Choć w porównaniu do pierwszych sześciu miesięcy 2009 r. przychody Lotosu na koniec czerwca wzrosły o prawie 2,5 mld zł (do 8,66 mld zł), a wynik operacyjny był dodatni, to jednak firmie nie udało się osiągnąć zysku netto. Sprawdziły się więc przewidywania analityków. Według raportu gdańskiej spółki na koniec czerwca zysk na sprzedaży wyniósł 895,8 mln zł, a operacyjny - 296,7 mln zł.
Wynik operacyjny był 126 mln zł lepszy niż w pierwszym półroczu 2009 r. Było to możliwe dzięki wzrostowi notowań ropy i poprawie dyferencjału czyli różnicy między notowaniami ropy Brent i Ural, która przede wszystkim wykorzystuje rafineria w Gdańsku w okresie kwiecień – czerwiec. Podczas gdy w tym samym czasie 2009 r. dyferencjał wynosił 0,67 dol. na baryłce, to w II kwartale 2010 r. – 1,32 dol. Poprawę opłacalności produkcji zapewnił także w tym okresie ponad 50 proc. wzrost marży rafineryjnej (do prawie 4 dol. na baryłce).

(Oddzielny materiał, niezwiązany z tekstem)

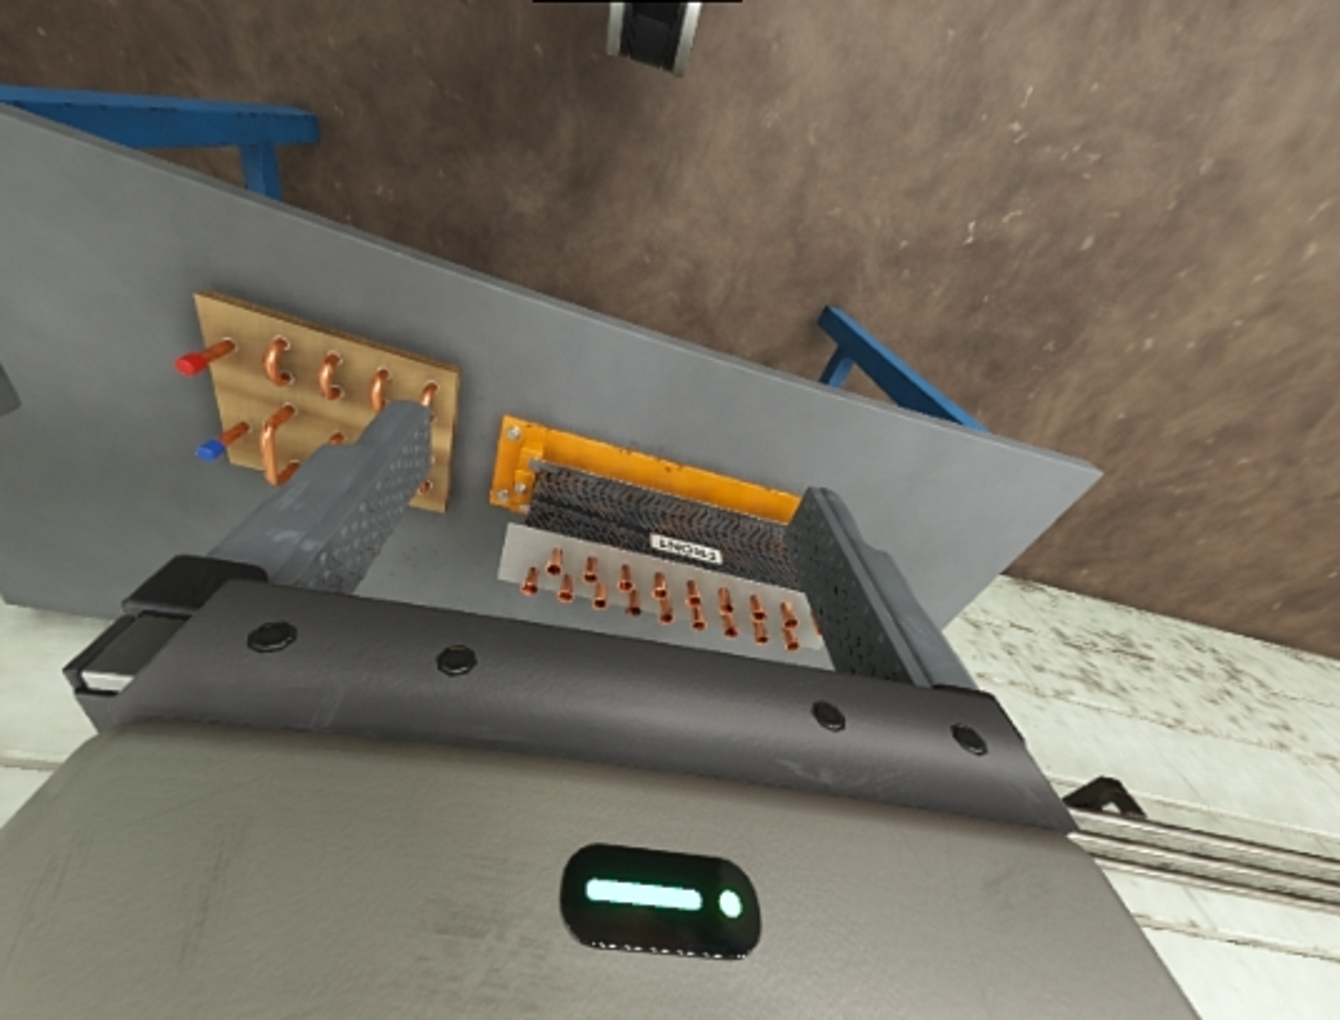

Decydujący wpływ na spadek wyniku Lotosu w drugim kwartale miało zadłużenie. Jak podał Lotos w raporcie, stan zobowiązań długoterminowych w ciągu I półrocza wzrósł o 1,15 mld zł, a główny powód to zwiększenie o 1,3 mld zł poziomu kredytów i pożyczek długoterminowych zaciągniętych na realizacje programu rozwoju 10+. W I półroczu zadłużenie walutowe z tytułu kredytów długoterminowych w Jednostce Dominującej wzrosło o 114,7 mln USD. Poziom zobowiązań długoterminowych w Grupie Kapitałowej wyniósł na koniec czerwca 6,8 mld zł.
Natomiast stan zobowiązań krótkoterminowych wyniósł na koniec czerwca ponad 4 mld zł, co oznacza wzrost o 1,3 mld zł, głównie ze względu na wyższe o 896,8 mln zł zobowiązania z tytułu dostaw i usług. To z kolei efekt wyższego o 77,4 proc. wolumenu zakupionej w czerwcu ropy a co za tym idzie i wyższych kosztów.